あ、ちなみにウチもちゃんと魔法兵部隊を持っているし、基本的に大きなところはどこも持っている。
ただ、これまでの戦で出てこなかったのは、国内最強のカゴリア騎士団がいるためだ。
その最強といざ敵対した時、魔法兵部隊は運用コストの割にただの案山子になってしまう。
だから、どこの領地もかなり少なく、持っていないということだ。
スルド男爵などのような弱小だと維持すらできないくらいコストがかかる。
魔法兵で有名なのだと三真国の一つがまじでやばくて、彼女には成長をしてもらわないといけないのだけれど……。
「あの……ユマ様?」
「ん? ああ、すまない。これからどうやって育てようかと迷っていた所だ」
やはりいきなり実践投入はかわいそうだ。
しかるべき部隊……だが、ヴァルガスではまずいか、ならセルヴィー騎士団長に任せるか……。
等々、すぐに考えが他の方に行ってしまう。
「育てる……育てる……」
「ああ、任せておけ。

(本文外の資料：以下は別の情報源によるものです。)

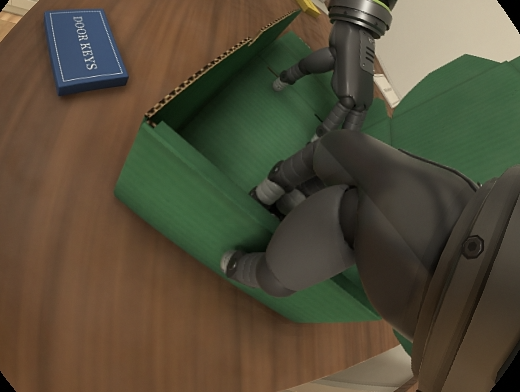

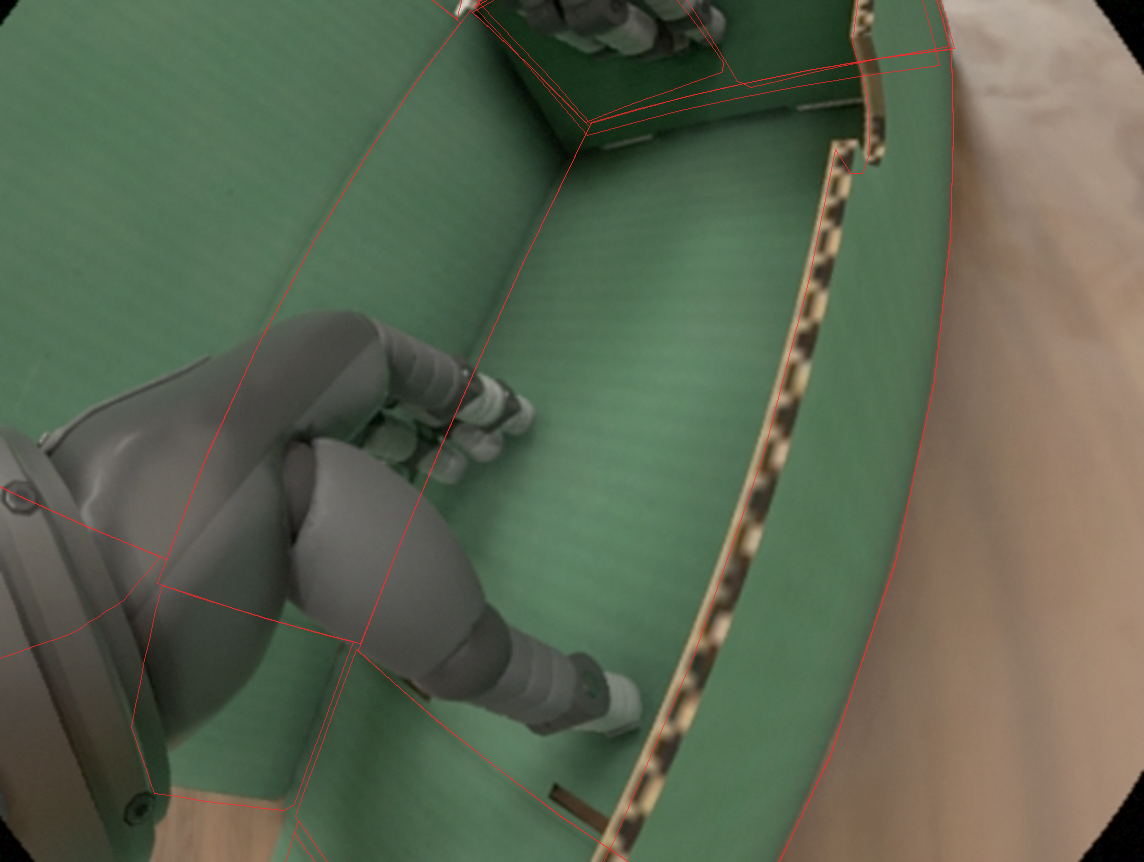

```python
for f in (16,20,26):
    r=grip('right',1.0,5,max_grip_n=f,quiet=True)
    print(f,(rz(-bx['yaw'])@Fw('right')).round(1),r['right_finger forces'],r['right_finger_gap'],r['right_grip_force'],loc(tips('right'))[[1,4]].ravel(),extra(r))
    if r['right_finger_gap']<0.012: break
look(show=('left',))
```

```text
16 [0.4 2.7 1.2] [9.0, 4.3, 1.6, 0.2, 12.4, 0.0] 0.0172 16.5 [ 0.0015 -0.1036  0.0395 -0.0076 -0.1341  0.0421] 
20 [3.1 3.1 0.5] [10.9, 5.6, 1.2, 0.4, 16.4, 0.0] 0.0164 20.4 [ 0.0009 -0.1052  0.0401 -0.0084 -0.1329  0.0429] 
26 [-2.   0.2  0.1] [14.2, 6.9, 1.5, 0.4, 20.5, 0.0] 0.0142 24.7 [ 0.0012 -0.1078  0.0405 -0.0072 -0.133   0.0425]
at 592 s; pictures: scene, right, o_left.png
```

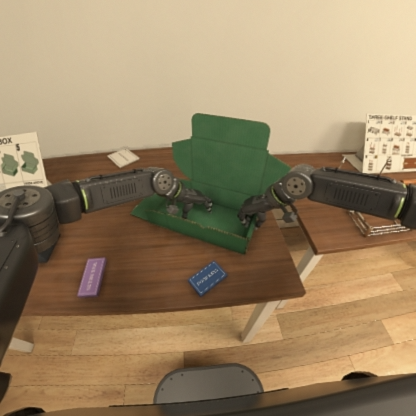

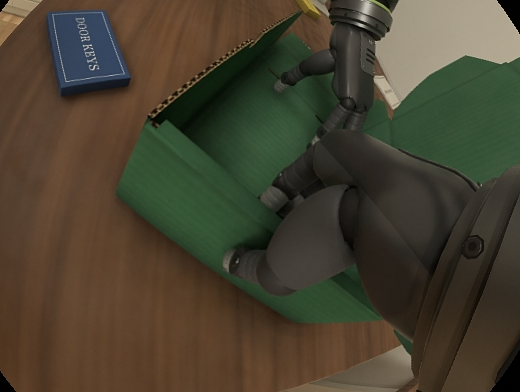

徹底的に俺好みにしてやる」
やはり彼女には統率と魔法を同時に上げてもらうのがいいだろう。
一騎打ちなんて普通はするものではないし、そもそも敵に近づかれてもらっては困るからだ。
ならば、ゆくゆくのことを考えて……。
ああ、いかん。
今はちゃんと部下になってもらえるようにしっかりと説明をしなければ。
「それで、問題はないかな?」
俺がそう聞くと、ナゼル夫妻は顔色を青くし、リリスは真っ赤になっていた。
「どうかしたか? ああ、リリス、安心しろ? 手取り足取り教えてやる。必要があれば部下もたくさんつけてやる」
魔法に関しては俺で良ければ教えるし、アーシャ、シエラ、セルヴィーと女性陣も数多くいる。
このことに関してはかなり自信を持っていい。
「そ、そう……ですよね。グレイル次期侯爵様がお望みなんですよね……。リリス……無事で帰ってきてくれ」
「ごめんなさい。リリス。私達にできることは、あなたの無事を祈ることだけ。でも本当に無理になった時は手紙を送ってきて。クルーラー伯爵様に頼み込んで、なんとかして返してもらうようにするわ」
「はい……お父様、お母様、行ってまいります。たとえどのような姿になろうとも、私はお二人の子であろうといたします」
3人はがっちりと抱き合い、涙を流している。
なんだこれ。
俺が金に糸目をつけずに少女を買っているようじゃないか。
そんな様子を見ていた2人の女性……いや、鬼神がそれぞれ俺の両肩を掴む。
「ねぇ……ちょっと話がある」
「ダーリン? あたし達の誘いを断っておいて……その泥棒猫はどういうつもり?」
「え……」
後ろからはビシバシと音がしそうな殺気が俺に飛んできていた。